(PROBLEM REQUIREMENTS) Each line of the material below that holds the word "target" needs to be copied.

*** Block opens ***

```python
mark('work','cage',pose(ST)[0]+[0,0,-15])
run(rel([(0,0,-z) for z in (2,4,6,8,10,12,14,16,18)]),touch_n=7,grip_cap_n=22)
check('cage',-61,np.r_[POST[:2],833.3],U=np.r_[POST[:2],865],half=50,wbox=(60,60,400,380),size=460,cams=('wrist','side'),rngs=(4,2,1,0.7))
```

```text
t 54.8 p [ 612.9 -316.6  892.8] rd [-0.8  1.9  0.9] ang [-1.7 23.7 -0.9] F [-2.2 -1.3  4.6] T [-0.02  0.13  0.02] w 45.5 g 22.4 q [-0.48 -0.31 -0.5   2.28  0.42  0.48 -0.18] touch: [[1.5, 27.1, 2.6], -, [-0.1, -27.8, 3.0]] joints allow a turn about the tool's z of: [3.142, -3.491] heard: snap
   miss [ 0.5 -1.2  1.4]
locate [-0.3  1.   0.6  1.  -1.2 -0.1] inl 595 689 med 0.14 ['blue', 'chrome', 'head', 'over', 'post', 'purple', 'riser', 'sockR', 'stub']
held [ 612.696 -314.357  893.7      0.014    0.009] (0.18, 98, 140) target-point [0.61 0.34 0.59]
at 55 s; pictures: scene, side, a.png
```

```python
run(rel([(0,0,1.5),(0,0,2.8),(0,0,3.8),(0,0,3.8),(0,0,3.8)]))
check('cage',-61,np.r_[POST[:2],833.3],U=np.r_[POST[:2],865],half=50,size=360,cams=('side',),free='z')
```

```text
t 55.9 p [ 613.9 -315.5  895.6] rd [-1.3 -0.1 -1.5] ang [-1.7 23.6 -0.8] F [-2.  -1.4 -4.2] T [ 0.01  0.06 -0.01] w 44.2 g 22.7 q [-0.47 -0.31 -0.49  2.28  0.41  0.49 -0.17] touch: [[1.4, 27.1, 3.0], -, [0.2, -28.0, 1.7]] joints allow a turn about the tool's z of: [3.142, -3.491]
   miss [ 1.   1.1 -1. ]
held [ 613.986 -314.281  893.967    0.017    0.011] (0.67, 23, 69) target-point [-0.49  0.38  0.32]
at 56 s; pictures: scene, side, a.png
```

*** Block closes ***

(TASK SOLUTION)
held [ 612.696 -314.357  893.7      0.014    0.009] (0.18, 98, 140) target-point [0.61 0.34 0.59]
held [ 613.986 -314.281  893.967    0.017    0.011] (0.67, 23, 69) target-point [-0.49  0.38  0.32]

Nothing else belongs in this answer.